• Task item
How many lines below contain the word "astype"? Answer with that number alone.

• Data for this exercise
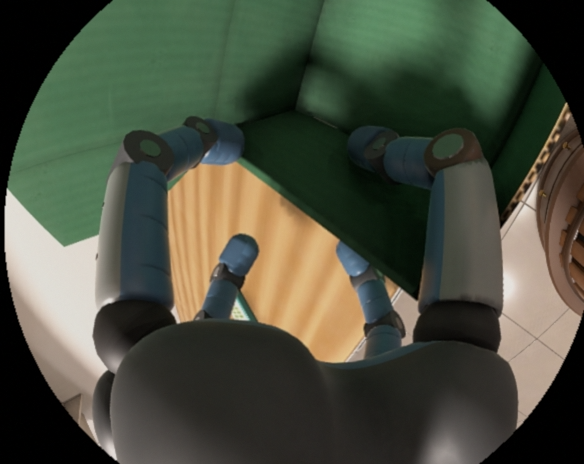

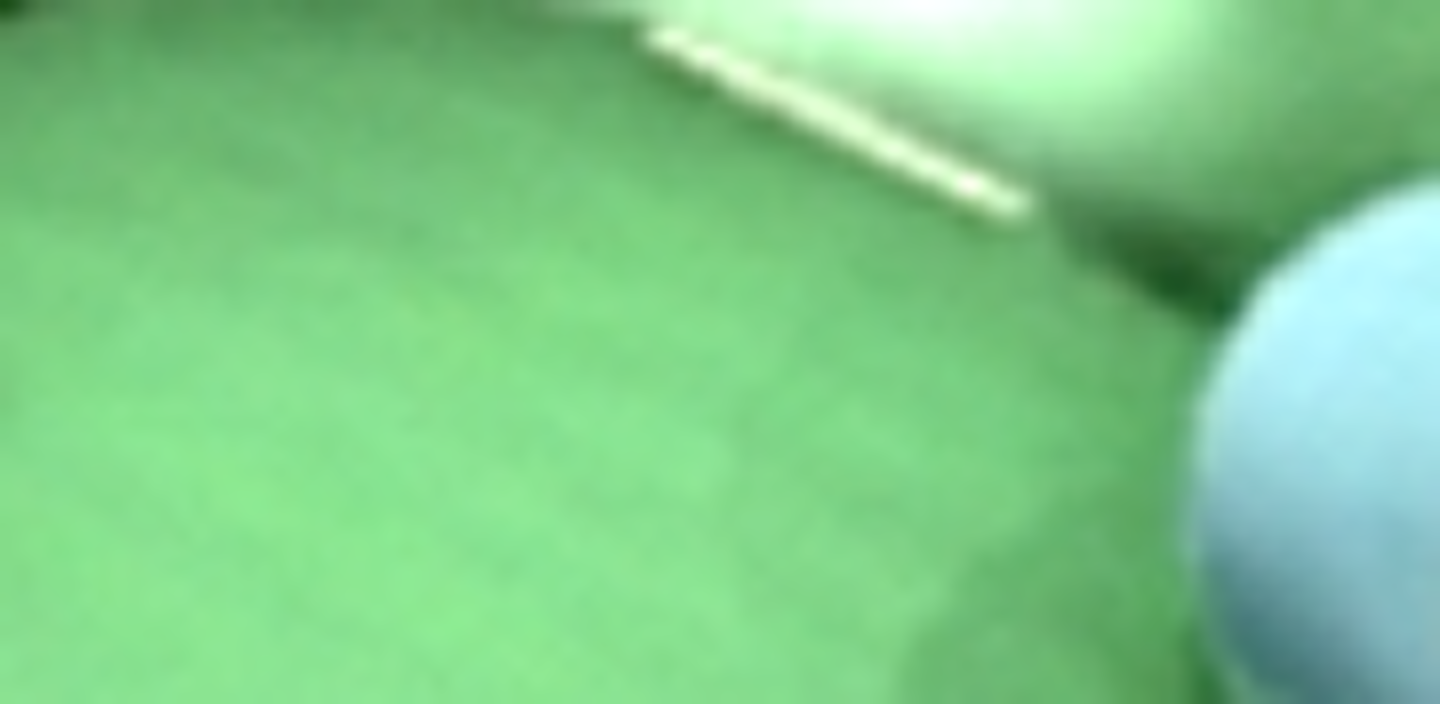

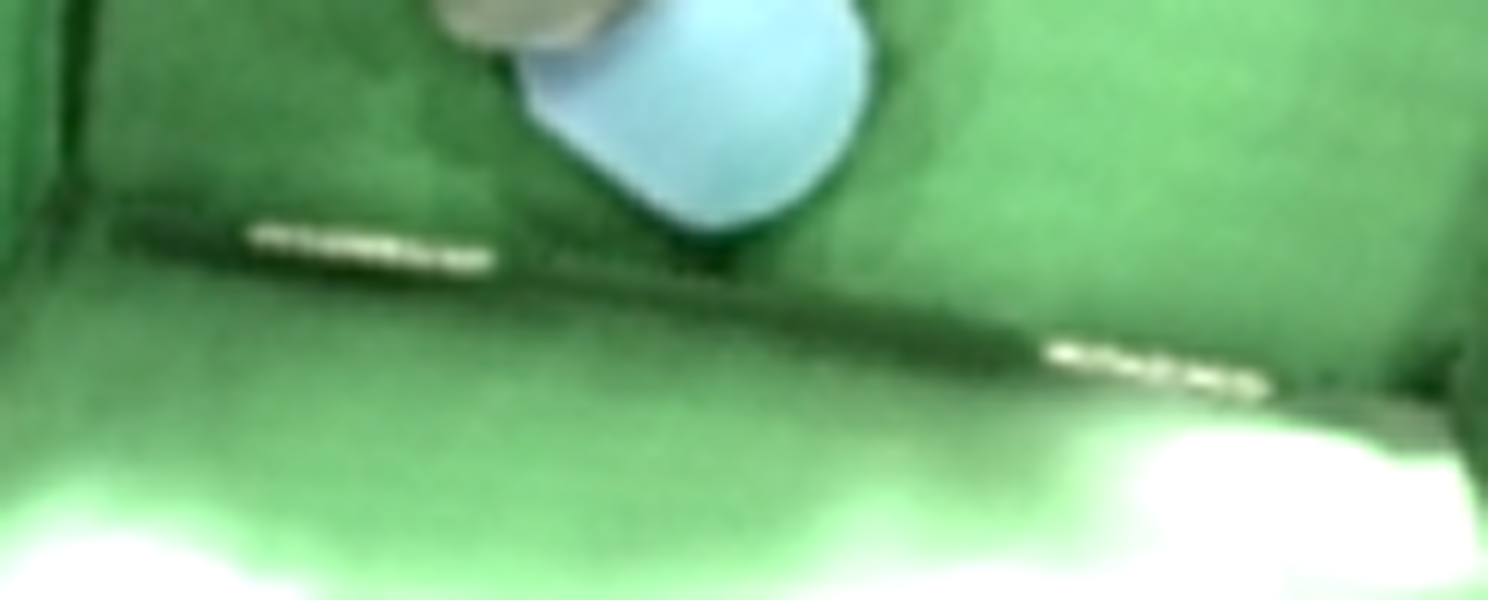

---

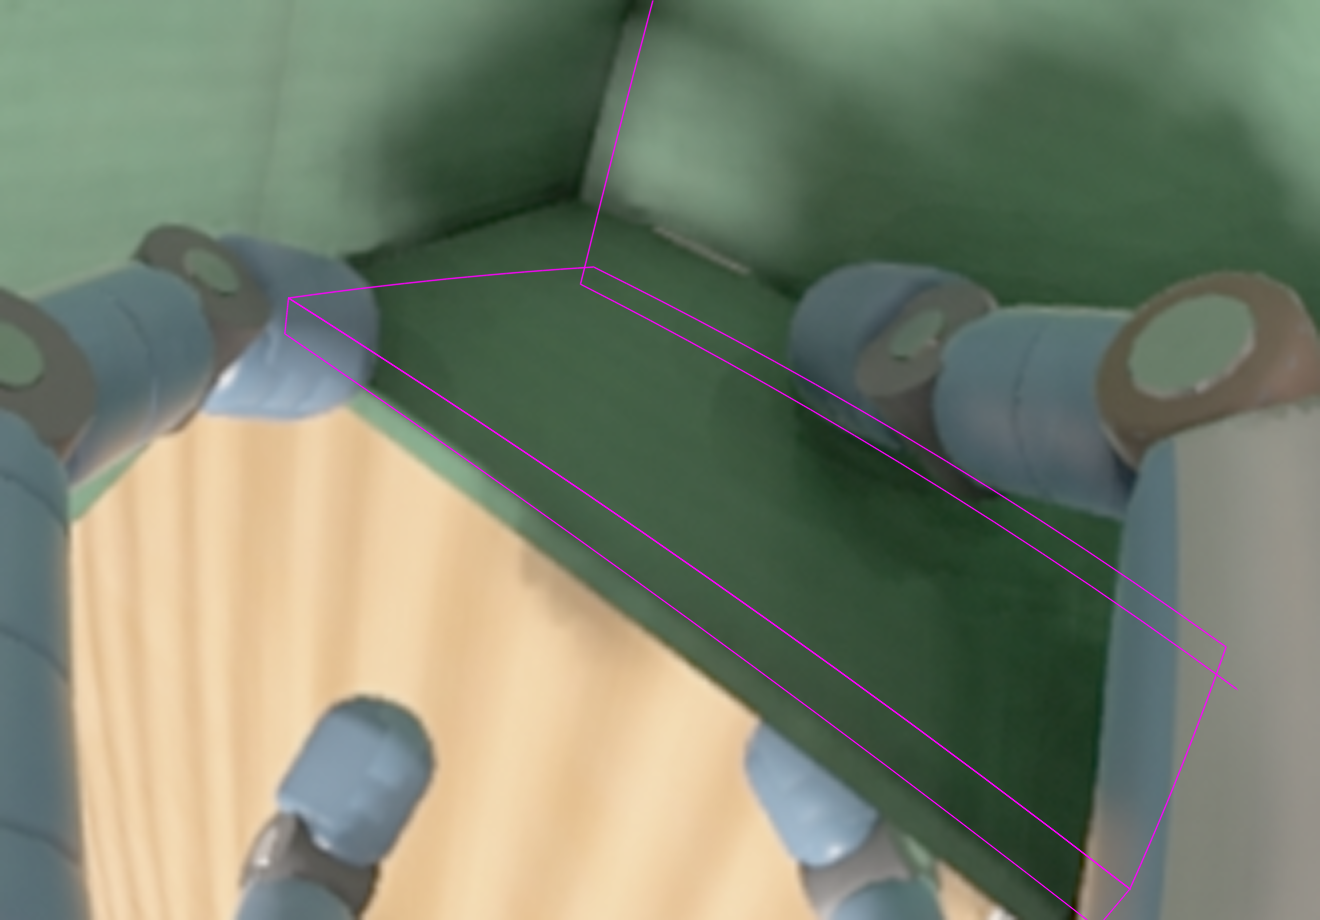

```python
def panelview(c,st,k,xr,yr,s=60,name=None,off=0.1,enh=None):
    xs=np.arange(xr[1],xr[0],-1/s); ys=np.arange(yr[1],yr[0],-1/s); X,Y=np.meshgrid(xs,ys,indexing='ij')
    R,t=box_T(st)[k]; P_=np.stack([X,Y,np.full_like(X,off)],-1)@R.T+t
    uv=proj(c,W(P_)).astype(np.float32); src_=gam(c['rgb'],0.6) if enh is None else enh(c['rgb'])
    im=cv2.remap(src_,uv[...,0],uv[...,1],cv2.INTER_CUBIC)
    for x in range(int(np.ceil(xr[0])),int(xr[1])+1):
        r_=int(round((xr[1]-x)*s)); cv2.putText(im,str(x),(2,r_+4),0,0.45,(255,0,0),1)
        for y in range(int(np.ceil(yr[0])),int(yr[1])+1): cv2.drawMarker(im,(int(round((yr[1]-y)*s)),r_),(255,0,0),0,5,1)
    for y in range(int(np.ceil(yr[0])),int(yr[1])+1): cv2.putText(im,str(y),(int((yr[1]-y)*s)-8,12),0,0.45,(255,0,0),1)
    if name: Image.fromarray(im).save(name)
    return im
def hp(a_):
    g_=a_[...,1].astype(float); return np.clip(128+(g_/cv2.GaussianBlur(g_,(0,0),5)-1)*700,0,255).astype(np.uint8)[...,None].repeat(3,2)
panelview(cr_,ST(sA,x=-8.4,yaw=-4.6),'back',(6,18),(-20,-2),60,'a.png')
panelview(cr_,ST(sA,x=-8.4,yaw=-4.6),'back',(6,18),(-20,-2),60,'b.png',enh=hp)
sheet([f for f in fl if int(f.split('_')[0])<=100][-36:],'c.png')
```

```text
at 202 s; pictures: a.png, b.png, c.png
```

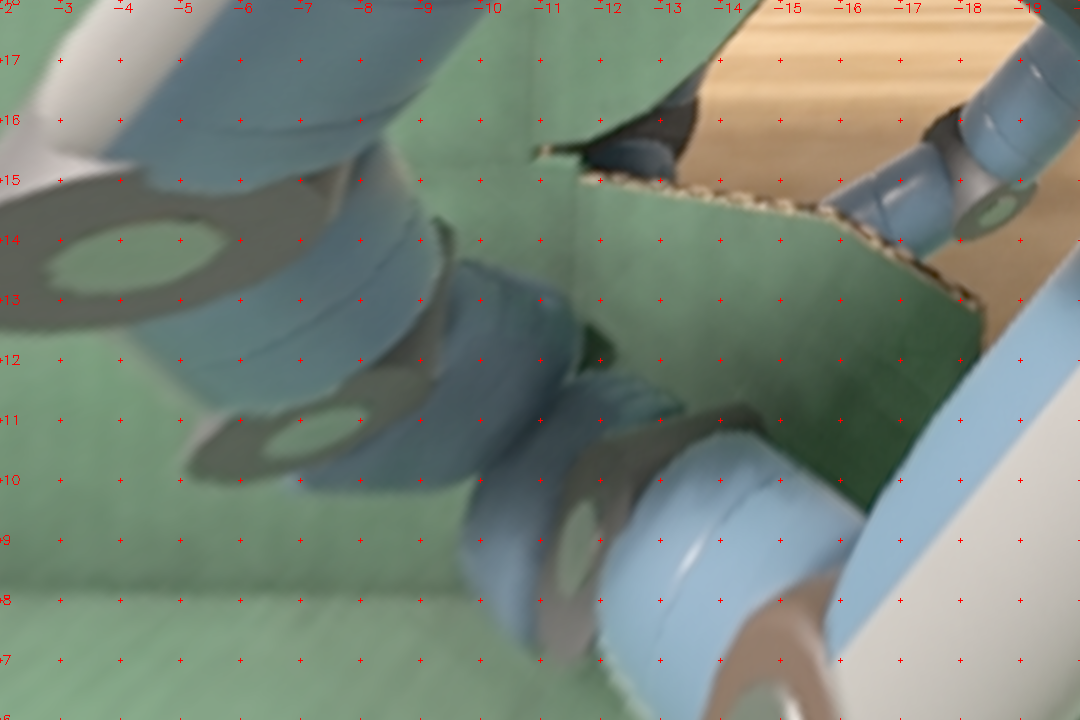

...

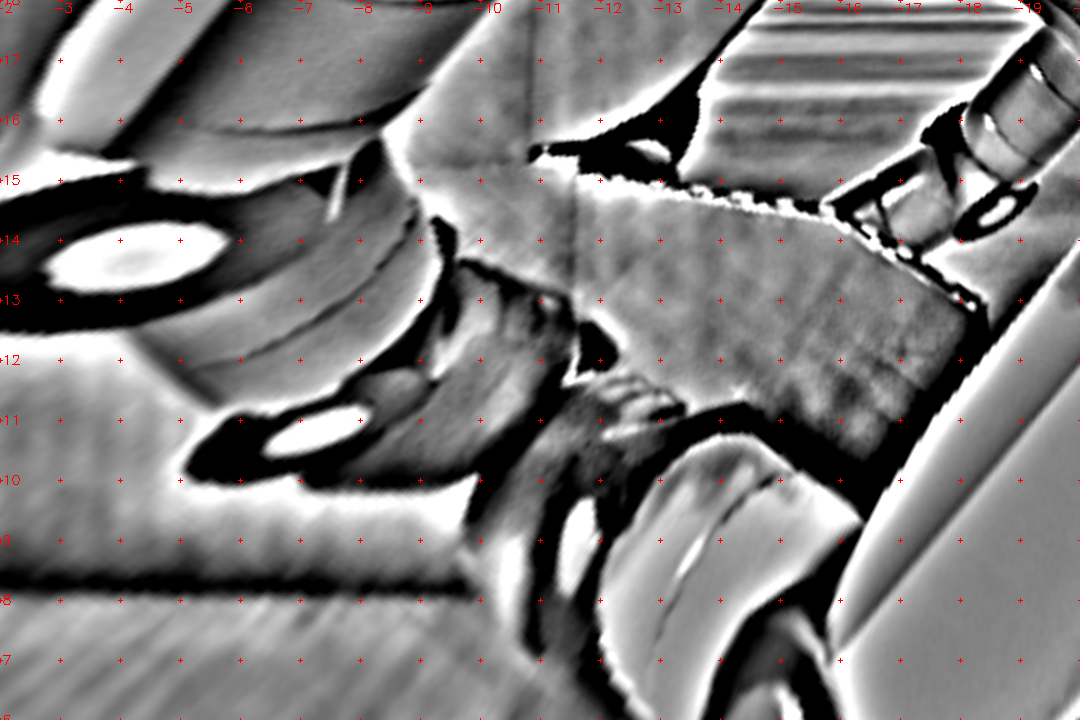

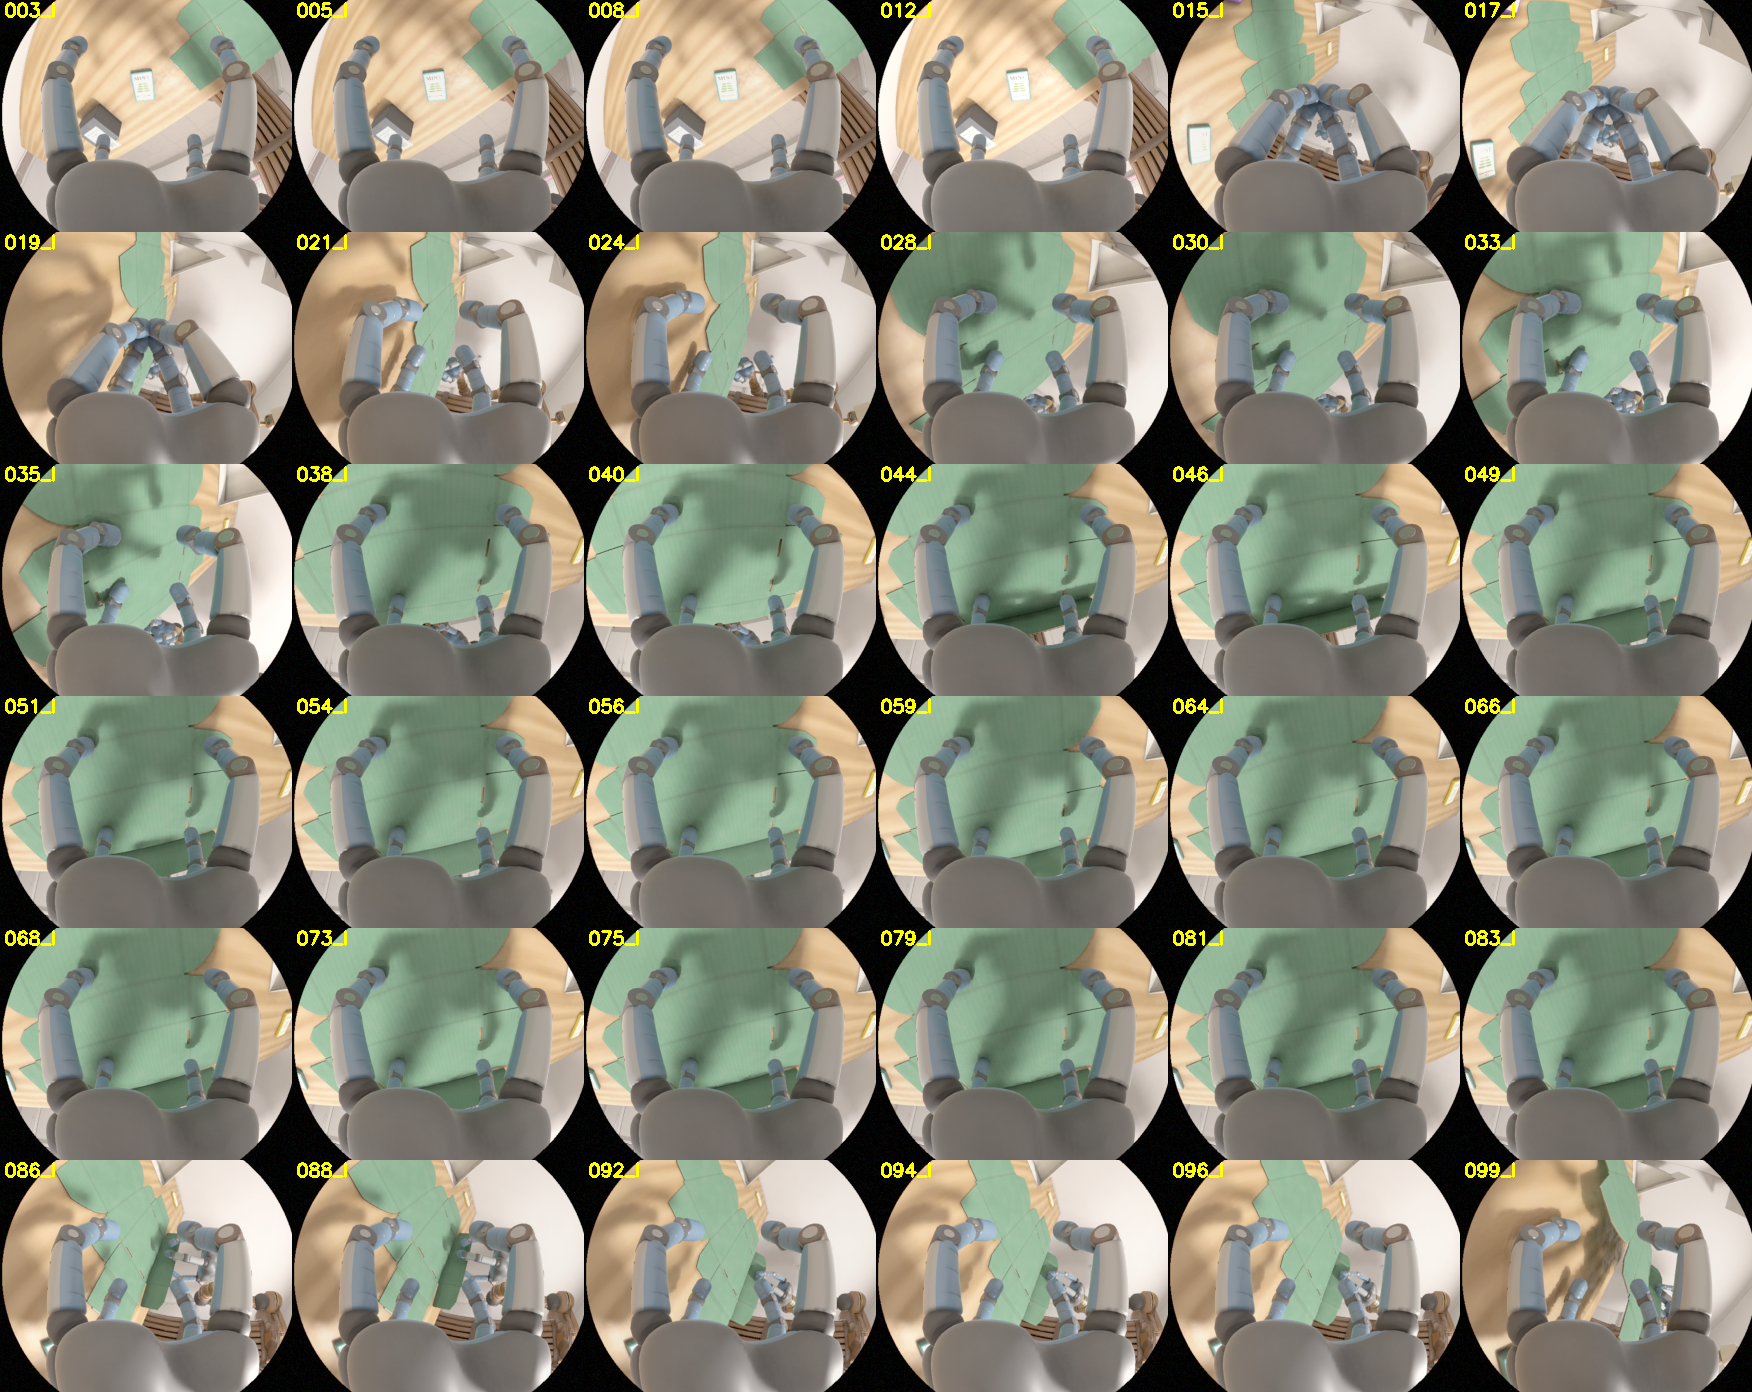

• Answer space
2